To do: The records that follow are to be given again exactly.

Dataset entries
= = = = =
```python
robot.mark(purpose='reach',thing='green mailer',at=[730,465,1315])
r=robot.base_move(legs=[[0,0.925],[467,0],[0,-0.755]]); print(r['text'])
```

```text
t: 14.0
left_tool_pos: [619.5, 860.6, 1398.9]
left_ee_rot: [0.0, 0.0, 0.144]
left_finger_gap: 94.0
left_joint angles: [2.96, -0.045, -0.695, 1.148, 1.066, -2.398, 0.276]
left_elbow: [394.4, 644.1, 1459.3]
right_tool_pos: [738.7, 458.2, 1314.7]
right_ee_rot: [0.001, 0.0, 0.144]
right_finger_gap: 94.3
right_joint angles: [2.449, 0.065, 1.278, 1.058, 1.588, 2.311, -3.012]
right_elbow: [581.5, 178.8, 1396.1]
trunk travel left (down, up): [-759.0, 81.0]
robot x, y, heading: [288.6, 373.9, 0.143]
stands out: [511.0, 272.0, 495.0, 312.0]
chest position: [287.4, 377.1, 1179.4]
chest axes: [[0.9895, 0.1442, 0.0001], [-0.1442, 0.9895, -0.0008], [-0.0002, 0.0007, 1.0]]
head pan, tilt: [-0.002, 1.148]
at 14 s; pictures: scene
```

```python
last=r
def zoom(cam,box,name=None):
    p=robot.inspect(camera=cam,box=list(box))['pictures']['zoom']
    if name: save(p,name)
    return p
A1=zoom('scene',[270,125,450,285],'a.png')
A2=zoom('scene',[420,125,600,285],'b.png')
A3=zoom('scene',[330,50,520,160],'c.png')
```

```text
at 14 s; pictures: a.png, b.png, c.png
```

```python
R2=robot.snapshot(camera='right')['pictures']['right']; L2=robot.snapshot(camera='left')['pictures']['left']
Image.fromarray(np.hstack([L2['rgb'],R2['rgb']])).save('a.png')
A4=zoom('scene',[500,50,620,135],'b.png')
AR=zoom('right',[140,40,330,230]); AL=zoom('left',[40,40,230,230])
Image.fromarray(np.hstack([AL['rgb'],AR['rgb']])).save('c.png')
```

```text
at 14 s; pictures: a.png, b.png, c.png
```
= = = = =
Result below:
```python
robot.mark(purpose='reach',thing='green mailer',at=[730,465,1315])
r=robot.base_move(legs=[[0,0.925],[467,0],[0,-0.755]]); print(r['text'])
```

```text
t: 14.0
left_tool_pos: [619.5, 860.6, 1398.9]
left_ee_rot: [0.0, 0.0, 0.144]
left_finger_gap: 94.0
left_joint angles: [2.96, -0.045, -0.695, 1.148, 1.066, -2.398, 0.276]
left_elbow: [394.4, 644.1, 1459.3]
right_tool_pos: [738.7, 458.2, 1314.7]
right_ee_rot: [0.001, 0.0, 0.144]
right_finger_gap: 94.3
right_joint angles: [2.449, 0.065, 1.278, 1.058, 1.588, 2.311, -3.012]
right_elbow: [581.5, 178.8, 1396.1]
trunk travel left (down, up): [-759.0, 81.0]
robot x, y, heading: [288.6, 373.9, 0.143]
stands out: [511.0, 272.0, 495.0, 312.0]
chest position: [287.4, 377.1, 1179.4]
chest axes: [[0.9895, 0.1442, 0.0001], [-0.1442, 0.9895, -0.0008], [-0.0002, 0.0007, 1.0]]
head pan, tilt: [-0.002, 1.148]
at 14 s; pictures: scene
```

```python
last=r
def zoom(cam,box,name=None):
    p=robot.inspect(camera=cam,box=list(box))['pictures']['zoom']
    if name: save(p,name)
    return p
A1=zoom('scene',[270,125,450,285],'a.png')
A2=zoom('scene',[420,125,600,285],'b.png')
A3=zoom('scene',[330,50,520,160],'c.png')
```

```text
at 14 s; pictures: a.png, b.png, c.png
```

```python
R2=robot.snapshot(camera='right')['pictures']['right']; L2=robot.snapshot(camera='left')['pictures']['left']
Image.fromarray(np.hstack([L2['rgb'],R2['rgb']])).save('a.png')
A4=zoom('scene',[500,50,620,135],'b.png')
AR=zoom('right',[140,40,330,230]); AL=zoom('left',[40,40,230,230])
Image.fromarray(np.hstack([AL['rgb'],AR['rgb']])).save('c.png')
```

```text
at 14 s; pictures: a.png, b.png, c.png
```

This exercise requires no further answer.